Music: Babe magnets
It seems to happen every couple of years in the Twin Cities music scene: a band of teenagers comes along and reminds everyone that rock 'n' roll is still very much a young person's game. The latest underage band with overachieving gumption is Total Babe, a violin-laced folk-pop quartet of 17- to 18-year-olds led by high school dropout Clara Salyer.
Salyer is anything but a slacker. A bespectacled, slightly gawky but sharply witty sandy-blond singer/guitarist, she says she quit Main Street School of Performing Arts because "I knew I could get my G.E.D. and focus on other things." Besides music, her focus now includes running a record label called Personal Best and booking gigs for her band and others.
Salyer is clearly smart, too. Take, for instance, the quote she gave me on her band's growing buzz when I met them all at a coffee shop Sunday: "The weird thing about Minneapolis is, if a band is really well liked here, they don't ever seem to get liked anywhere else," she observed, "but then if they're liked everywhere else, no one likes them here." Total Babe, she concluded, "is lucky because we're starting to be liked here and in other places already."
Those places include Germany -- where one of their songs is featured in a TV commercial -- and New York, where they have landed with a small indie label (So TM Records) and recently played gigs during the CMJ Music Festival. That's right, the teen band traveled on its own to NYC, where the members hung out in Brooklyn and briefly stalked the guitarist from the Yeah Yeah Yeahs.
"We all have really supportive and cool parents," said classically trained violinist Lizzie Carolan, Salyer's classmate since elementary school.
Salyer said she originally wanted to put together a folk act (hence the violin) but started writing poppier songs after teaming up with guitarist and De La Salle High student Jordan Gatesmith, who plays with Carolan in another band, We Valedictorians. Drummer Tim Leick came aboard this summer. The name Total Babe was a joke that stuck because of the boys in the group. Said Carolan, "Clara says she never wants to have more than two girls in the band. Otherwise, 'Total Babe' would be too obvious."

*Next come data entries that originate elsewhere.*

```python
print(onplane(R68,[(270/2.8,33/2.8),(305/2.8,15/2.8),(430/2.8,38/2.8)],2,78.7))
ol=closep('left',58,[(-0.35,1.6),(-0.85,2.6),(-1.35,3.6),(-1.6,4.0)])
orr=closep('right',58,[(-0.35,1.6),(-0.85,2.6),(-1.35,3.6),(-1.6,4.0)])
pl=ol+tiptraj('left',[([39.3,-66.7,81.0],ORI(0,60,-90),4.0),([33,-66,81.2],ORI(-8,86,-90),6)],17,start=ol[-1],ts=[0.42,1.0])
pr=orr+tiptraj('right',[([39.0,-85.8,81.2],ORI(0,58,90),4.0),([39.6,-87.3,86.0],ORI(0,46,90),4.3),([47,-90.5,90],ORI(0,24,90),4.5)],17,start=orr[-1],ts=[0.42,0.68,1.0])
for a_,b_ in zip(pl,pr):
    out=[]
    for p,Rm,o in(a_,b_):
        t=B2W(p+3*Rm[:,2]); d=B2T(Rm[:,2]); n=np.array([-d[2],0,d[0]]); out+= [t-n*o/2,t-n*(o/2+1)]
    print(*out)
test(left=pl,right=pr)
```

The group's debut EP, "Heatwave," bears vague echoes of orchestral pop groups such as Camera Obscura and Belle & Sebastian, with a little Jenny Lewis/Rilo Kiley-ish purring via lines such as, "Even when I yell, I know I'm right." Most of the songs are light and brooding but playful and lushly arranged, including the new Current/89.3 FM single "Bearbones" and the whistling-filled gem "Shape Up."
As with most teen bands, the future of Total Babe depends largely on post-graduation plans. Gatesmith wants to land in New York, and Carolan hopes to study in France. Salyer plans to enroll somewhere local, but said, "We'll make it work somehow."